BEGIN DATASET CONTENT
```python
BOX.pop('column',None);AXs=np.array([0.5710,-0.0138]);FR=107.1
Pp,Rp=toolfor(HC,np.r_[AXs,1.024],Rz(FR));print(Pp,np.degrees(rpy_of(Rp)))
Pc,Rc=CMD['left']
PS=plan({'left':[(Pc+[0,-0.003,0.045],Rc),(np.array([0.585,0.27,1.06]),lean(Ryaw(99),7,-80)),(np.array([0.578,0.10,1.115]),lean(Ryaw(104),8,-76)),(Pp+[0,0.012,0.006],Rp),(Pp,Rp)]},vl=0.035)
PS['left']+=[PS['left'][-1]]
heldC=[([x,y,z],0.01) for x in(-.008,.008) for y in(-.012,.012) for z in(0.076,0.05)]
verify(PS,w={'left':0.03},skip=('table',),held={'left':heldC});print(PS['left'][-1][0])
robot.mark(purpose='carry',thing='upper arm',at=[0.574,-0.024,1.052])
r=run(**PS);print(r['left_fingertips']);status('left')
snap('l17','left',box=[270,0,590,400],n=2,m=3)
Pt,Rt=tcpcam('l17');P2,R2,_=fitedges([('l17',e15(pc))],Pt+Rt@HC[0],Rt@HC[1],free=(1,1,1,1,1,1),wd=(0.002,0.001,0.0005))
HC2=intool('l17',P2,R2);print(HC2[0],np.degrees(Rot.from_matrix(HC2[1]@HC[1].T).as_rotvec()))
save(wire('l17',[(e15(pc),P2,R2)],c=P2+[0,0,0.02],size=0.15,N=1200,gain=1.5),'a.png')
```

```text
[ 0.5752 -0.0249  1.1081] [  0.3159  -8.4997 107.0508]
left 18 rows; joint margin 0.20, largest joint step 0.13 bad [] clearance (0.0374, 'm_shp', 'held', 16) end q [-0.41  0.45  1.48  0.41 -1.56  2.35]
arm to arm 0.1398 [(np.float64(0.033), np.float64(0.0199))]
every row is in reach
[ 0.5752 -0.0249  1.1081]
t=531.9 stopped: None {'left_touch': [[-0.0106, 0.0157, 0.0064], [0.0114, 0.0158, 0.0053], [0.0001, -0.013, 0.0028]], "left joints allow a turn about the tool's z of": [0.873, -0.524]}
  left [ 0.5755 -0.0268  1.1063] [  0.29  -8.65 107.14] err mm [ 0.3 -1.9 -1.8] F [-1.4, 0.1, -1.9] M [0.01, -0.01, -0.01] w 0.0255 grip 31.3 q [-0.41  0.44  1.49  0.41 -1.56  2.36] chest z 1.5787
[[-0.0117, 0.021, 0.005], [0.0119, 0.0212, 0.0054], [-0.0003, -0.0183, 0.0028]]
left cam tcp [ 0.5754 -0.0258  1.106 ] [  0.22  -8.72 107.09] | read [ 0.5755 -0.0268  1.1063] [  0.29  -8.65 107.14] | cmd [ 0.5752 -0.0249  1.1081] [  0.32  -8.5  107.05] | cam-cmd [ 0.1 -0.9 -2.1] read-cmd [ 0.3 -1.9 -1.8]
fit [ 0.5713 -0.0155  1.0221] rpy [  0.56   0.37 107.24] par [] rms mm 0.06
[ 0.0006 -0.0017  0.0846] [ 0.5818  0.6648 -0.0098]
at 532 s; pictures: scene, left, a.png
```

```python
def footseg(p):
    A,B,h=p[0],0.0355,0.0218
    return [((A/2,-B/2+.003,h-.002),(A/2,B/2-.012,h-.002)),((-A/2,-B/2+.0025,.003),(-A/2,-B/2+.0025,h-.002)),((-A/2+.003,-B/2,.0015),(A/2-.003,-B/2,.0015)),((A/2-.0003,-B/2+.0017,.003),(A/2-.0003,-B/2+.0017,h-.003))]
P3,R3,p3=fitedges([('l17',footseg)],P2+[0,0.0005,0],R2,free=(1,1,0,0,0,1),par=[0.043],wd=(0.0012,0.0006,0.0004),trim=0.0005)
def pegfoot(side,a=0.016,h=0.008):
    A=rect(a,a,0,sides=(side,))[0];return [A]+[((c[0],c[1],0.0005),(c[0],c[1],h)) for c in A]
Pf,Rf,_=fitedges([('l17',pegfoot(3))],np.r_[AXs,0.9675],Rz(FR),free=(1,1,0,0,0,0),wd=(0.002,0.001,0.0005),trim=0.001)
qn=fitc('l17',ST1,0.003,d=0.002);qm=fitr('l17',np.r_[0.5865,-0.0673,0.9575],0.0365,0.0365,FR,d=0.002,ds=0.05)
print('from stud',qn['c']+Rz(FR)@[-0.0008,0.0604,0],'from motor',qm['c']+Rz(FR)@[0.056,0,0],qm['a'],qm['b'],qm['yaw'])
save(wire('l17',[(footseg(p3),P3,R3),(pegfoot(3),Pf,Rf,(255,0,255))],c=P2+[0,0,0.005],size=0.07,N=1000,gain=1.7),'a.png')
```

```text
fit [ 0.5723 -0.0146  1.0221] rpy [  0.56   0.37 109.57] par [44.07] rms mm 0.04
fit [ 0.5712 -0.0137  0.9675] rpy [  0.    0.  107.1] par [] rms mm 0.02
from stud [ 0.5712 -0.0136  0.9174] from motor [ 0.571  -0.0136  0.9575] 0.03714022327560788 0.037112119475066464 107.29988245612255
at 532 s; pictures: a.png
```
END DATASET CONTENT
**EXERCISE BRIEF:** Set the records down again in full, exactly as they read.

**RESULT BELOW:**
```python
BOX.pop('column',None);AXs=np.array([0.5710,-0.0138]);FR=107.1
Pp,Rp=toolfor(HC,np.r_[AXs,1.024],Rz(FR));print(Pp,np.degrees(rpy_of(Rp)))
Pc,Rc=CMD['left']
PS=plan({'left':[(Pc+[0,-0.003,0.045],Rc),(np.array([0.585,0.27,1.06]),lean(Ryaw(99),7,-80)),(np.array([0.578,0.10,1.115]),lean(Ryaw(104),8,-76)),(Pp+[0,0.012,0.006],Rp),(Pp,Rp)]},vl=0.035)
PS['left']+=[PS['left'][-1]]
heldC=[([x,y,z],0.01) for x in(-.008,.008) for y in(-.012,.012) for z in(0.076,0.05)]
verify(PS,w={'left':0.03},skip=('table',),held={'left':heldC});print(PS['left'][-1][0])
robot.mark(purpose='carry',thing='upper arm',at=[0.574,-0.024,1.052])
r=run(**PS);print(r['left_fingertips']);status('left')
snap('l17','left',box=[270,0,590,400],n=2,m=3)
Pt,Rt=tcpcam('l17');P2,R2,_=fitedges([('l17',e15(pc))],Pt+Rt@HC[0],Rt@HC[1],free=(1,1,1,1,1,1),wd=(0.002,0.001,0.0005))
HC2=intool('l17',P2,R2);print(HC2[0],np.degrees(Rot.from_matrix(HC2[1]@HC[1].T).as_rotvec()))
save(wire('l17',[(e15(pc),P2,R2)],c=P2+[0,0,0.02],size=0.15,N=1200,gain=1.5),'a.png')
```

```text
[ 0.5752 -0.0249  1.1081] [  0.3159  -8.4997 107.0508]
left 18 rows; joint margin 0.20, largest joint step 0.13 bad [] clearance (0.0374, 'm_shp', 'held', 16) end q [-0.41  0.45  1.48  0.41 -1.56  2.35]
arm to arm 0.1398 [(np.float64(0.033), np.float64(0.0199))]
every row is in reach
[ 0.5752 -0.0249  1.1081]
t=531.9 stopped: None {'left_touch': [[-0.0106, 0.0157, 0.0064], [0.0114, 0.0158, 0.0053], [0.0001, -0.013, 0.0028]], "left joints allow a turn about the tool's z of": [0.873, -0.524]}
  left [ 0.5755 -0.0268  1.1063] [  0.29  -8.65 107.14] err mm [ 0.3 -1.9 -1.8] F [-1.4, 0.1, -1.9] M [0.01, -0.01, -0.01] w 0.0255 grip 31.3 q [-0.41  0.44  1.49  0.41 -1.56  2.36] chest z 1.5787
[[-0.0117, 0.021, 0.005], [0.0119, 0.0212, 0.0054], [-0.0003, -0.0183, 0.0028]]
left cam tcp [ 0.5754 -0.0258  1.106 ] [  0.22  -8.72 107.09] | read [ 0.5755 -0.0268  1.1063] [  0.29  -8.65 107.14] | cmd [ 0.5752 -0.0249  1.1081] [  0.32  -8.5  107.05] | cam-cmd [ 0.1 -0.9 -2.1] read-cmd [ 0.3 -1.9 -1.8]
fit [ 0.5713 -0.0155  1.0221] rpy [  0.56   0.37 107.24] par [] rms mm 0.06
[ 0.0006 -0.0017  0.0846] [ 0.5818  0.6648 -0.0098]
at 532 s; pictures: scene, left, a.png
```

```python
def footseg(p):
    A,B,h=p[0],0.0355,0.0218
    return [((A/2,-B/2+.003,h-.002),(A/2,B/2-.012,h-.002)),((-A/2,-B/2+.0025,.003),(-A/2,-B/2+.0025,h-.002)),((-A/2+.003,-B/2,.0015),(A/2-.003,-B/2,.0015)),((A/2-.0003,-B/2+.0017,.003),(A/2-.0003,-B/2+.0017,h-.003))]
P3,R3,p3=fitedges([('l17',footseg)],P2+[0,0.0005,0],R2,free=(1,1,0,0,0,1),par=[0.043],wd=(0.0012,0.0006,0.0004),trim=0.0005)
def pegfoot(side,a=0.016,h=0.008):
    A=rect(a,a,0,sides=(side,))[0];return [A]+[((c[0],c[1],0.0005),(c[0],c[1],h)) for c in A]
Pf,Rf,_=fitedges([('l17',pegfoot(3))],np.r_[AXs,0.9675],Rz(FR),free=(1,1,0,0,0,0),wd=(0.002,0.001,0.0005),trim=0.001)
qn=fitc('l17',ST1,0.003,d=0.002);qm=fitr('l17',np.r_[0.5865,-0.0673,0.9575],0.0365,0.0365,FR,d=0.002,ds=0.05)
print('from stud',qn['c']+Rz(FR)@[-0.0008,0.0604,0],'from motor',qm['c']+Rz(FR)@[0.056,0,0],qm['a'],qm['b'],qm['yaw'])
save(wire('l17',[(footseg(p3),P3,R3),(pegfoot(3),Pf,Rf,(255,0,255))],c=P2+[0,0,0.005],size=0.07,N=1000,gain=1.7),'a.png')
```

```text
fit [ 0.5723 -0.0146  1.0221] rpy [  0.56   0.37 109.57] par [44.07] rms mm 0.04
fit [ 0.5712 -0.0137  0.9675] rpy [  0.    0.  107.1] par [] rms mm 0.02
from stud [ 0.5712 -0.0136  0.9174] from motor [ 0.571  -0.0136  0.9575] 0.03714022327560788 0.037112119475066464 107.29988245612255
at 532 s; pictures: a.png
```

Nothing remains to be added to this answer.